WASHINGTON – The human placenta, the organ that nourishes a developing baby, is not the pristine place some experts had assumed.
Researchers said on Wednesday they have identified a relatively small but thriving group of microbes that inhabit the placenta alongside human cells, a finding that may point to new ways of spotting women at risk for preterm births.
There were clear differences in the mixture of microbes — the microbiome — in the placenta of women who had premature babies compared with those who delivered full-term babies, said Dr. James Versalovic, a professor at Baylor College of Medicine and head of pathology at Texas Children’s Hospital in Houston.
Versalovic said this knowledge could lead to diagnostic tests to forecast which women may be at risk for preterm birth and help obstetricians manage those pregnancies in new ways.
“It allows us to think about the biology of pregnancy in different ways than we have before, that pregnancy and early life aren’t supposed to be these totally sterile events,” said lead researcher Dr. Kjersti Aagaard of Baylor.
Scientists know that microorganisms routinely reside in large numbers in certain parts of the human body such as the gut, which is naturally awash with bacteria.
But would the placenta, which forms within the mother’s womb, provides oxygen and nutrients to the fetus and is pushed out after birth, also support a bunch of bacteria?
“This is a eureka moment where we say, ‘Wow, there are bacteria here in the placenta,'” said Versalovic, who noted that the view among many experts had been that the placenta might be free of such microbes.
“Now we can begin to say: ‘What are they doing? So why are the bacteria there?” Versalovic said in a telephone interview.
Over the eons, such colonies of microbes have been “co-evolving with humans,” Versalovic said. “This intimate relationship has resulted in the maintenance of a microbial community in the placenta during healthy pregnancies that clearly is not impacting the fetus in a negative way and may be helping to nourish the fetus, protect the fetus, enable the fetus to develop.”
Aagaard’s team earlier had studied the microbiome of the vagina, and learned that its composition changes when a woman becomes pregnant. The puzzle: The most common vaginal microbes weren’t the same as the earliest gut bacteria that scientists were finding in newborns.
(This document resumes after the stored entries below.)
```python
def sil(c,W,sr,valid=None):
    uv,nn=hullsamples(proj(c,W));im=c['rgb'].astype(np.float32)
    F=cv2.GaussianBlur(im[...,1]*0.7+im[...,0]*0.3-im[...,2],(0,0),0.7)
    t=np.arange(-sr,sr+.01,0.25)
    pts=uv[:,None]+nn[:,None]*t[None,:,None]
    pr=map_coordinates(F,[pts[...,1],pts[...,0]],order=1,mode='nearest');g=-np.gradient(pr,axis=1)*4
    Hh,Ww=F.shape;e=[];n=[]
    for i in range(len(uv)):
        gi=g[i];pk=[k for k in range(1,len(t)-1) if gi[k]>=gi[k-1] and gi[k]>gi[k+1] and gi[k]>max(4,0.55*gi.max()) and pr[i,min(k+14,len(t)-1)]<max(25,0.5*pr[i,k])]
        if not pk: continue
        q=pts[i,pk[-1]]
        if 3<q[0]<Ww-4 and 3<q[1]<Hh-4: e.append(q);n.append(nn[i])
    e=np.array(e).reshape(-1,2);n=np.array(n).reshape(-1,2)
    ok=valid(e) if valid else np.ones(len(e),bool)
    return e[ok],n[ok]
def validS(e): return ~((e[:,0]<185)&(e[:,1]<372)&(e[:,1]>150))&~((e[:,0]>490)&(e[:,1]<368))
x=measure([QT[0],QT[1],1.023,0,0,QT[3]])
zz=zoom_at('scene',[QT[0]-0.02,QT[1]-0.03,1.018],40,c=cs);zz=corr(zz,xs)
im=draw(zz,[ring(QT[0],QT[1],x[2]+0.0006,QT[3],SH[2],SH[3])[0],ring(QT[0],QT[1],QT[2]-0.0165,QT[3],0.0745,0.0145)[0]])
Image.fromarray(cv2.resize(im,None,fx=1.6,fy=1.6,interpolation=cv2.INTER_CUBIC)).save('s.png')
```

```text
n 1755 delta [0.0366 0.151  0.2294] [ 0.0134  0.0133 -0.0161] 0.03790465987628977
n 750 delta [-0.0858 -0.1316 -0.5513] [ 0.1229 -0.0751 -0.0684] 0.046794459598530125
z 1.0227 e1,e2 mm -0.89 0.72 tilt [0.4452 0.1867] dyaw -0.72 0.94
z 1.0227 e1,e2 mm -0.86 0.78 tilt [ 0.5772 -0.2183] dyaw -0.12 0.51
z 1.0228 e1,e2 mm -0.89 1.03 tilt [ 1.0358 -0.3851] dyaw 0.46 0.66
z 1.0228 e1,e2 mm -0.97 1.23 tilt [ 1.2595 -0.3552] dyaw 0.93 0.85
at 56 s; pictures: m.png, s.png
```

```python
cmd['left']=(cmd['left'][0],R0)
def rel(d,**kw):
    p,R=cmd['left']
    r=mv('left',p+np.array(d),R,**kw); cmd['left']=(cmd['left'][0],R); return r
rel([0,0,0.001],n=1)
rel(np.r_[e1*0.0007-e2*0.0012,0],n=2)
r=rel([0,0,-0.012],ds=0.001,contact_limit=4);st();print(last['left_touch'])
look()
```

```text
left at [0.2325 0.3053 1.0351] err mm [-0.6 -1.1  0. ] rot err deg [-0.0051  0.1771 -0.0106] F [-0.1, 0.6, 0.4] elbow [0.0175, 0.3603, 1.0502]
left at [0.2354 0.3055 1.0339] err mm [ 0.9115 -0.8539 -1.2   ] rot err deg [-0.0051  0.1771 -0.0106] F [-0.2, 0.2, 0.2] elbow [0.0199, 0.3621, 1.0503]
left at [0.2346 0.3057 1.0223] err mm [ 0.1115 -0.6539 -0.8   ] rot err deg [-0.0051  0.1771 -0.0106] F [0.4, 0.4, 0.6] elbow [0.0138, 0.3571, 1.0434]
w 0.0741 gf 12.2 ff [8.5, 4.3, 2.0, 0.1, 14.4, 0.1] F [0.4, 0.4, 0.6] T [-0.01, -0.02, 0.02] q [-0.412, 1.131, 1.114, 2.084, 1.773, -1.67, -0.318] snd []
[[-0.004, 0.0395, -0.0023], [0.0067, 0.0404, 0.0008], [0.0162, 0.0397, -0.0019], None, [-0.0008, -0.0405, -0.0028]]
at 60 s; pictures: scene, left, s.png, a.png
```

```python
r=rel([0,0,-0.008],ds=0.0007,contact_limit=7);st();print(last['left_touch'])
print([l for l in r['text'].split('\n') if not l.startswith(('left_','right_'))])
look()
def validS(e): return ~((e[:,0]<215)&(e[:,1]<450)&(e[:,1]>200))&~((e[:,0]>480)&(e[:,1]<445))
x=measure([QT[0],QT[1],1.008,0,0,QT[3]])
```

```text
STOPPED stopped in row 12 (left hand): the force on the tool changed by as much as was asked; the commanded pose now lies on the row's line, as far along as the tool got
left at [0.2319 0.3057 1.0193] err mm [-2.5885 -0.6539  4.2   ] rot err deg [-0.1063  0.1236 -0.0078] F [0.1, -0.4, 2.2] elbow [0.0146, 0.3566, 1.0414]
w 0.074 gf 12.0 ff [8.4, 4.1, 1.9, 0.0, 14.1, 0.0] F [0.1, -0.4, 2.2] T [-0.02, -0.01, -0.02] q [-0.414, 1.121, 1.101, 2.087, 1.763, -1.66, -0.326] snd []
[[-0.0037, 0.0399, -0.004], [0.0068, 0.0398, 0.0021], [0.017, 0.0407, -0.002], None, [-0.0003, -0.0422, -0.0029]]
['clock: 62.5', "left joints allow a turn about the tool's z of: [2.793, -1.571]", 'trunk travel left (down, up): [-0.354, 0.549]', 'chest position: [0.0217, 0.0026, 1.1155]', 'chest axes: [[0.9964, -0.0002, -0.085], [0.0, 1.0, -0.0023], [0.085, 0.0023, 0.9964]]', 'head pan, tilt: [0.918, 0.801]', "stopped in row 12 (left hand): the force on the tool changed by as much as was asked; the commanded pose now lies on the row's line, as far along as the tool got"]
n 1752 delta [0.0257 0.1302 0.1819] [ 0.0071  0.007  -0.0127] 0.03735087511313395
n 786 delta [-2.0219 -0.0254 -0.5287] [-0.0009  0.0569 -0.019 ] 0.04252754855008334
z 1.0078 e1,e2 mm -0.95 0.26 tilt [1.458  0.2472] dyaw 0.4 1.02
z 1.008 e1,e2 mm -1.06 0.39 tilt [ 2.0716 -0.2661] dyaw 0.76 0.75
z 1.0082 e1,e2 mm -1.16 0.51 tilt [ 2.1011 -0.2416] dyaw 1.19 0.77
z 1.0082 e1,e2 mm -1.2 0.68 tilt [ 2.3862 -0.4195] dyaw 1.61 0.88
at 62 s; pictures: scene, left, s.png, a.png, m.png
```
What else, Aagaard wondered, could be “seeding” the infants’ intestinal tract?
With colleagues from Baylor and Texas Children’s Hospital, Aagaard analyzed 320 donated placentas, using technology that teases out bacterial DNA to evaluate the type and abundance of different microbes.
More than 300 types of bacteria were detected in this placental tissue, with the well-known E. coli the most abundant, Versalovic said. The study found that this placental microbial population more closely resembled that of the mouth than other sites in the women such as the gut or vagina.
The theory: Oral microbes slip into the mother’s bloodstream and make their way to the placenta.
Why does the body allow them to stay? Aagaard said there appears to be a role for different microbes. Some metabolize nutrients. Some are toxic to yeast and parasites. Some act a bit like natural versions of medications used to stop preterm contractions, she said.
Among the 89 placentas that were collected after preterm births, levels of some of the apparently helpful bacteria were markedly lower, she said.
Aagaard is beginning a larger study to explore the link, planning to analyze the oral and placental microbiomes of more than 500 pregnant women at risk of preterm birth.
Aagaard said that while the study found differences in the placental microbiome in women who had preterm babies, there was no such difference in women who, for example, delivered via Caesarean section versus vaginal birth, or who were obese.
The study, part of a project funded by the U.S. National Institutes of Health to understand these microbes and their effect on health, was published in the journal Science Translational Medicine.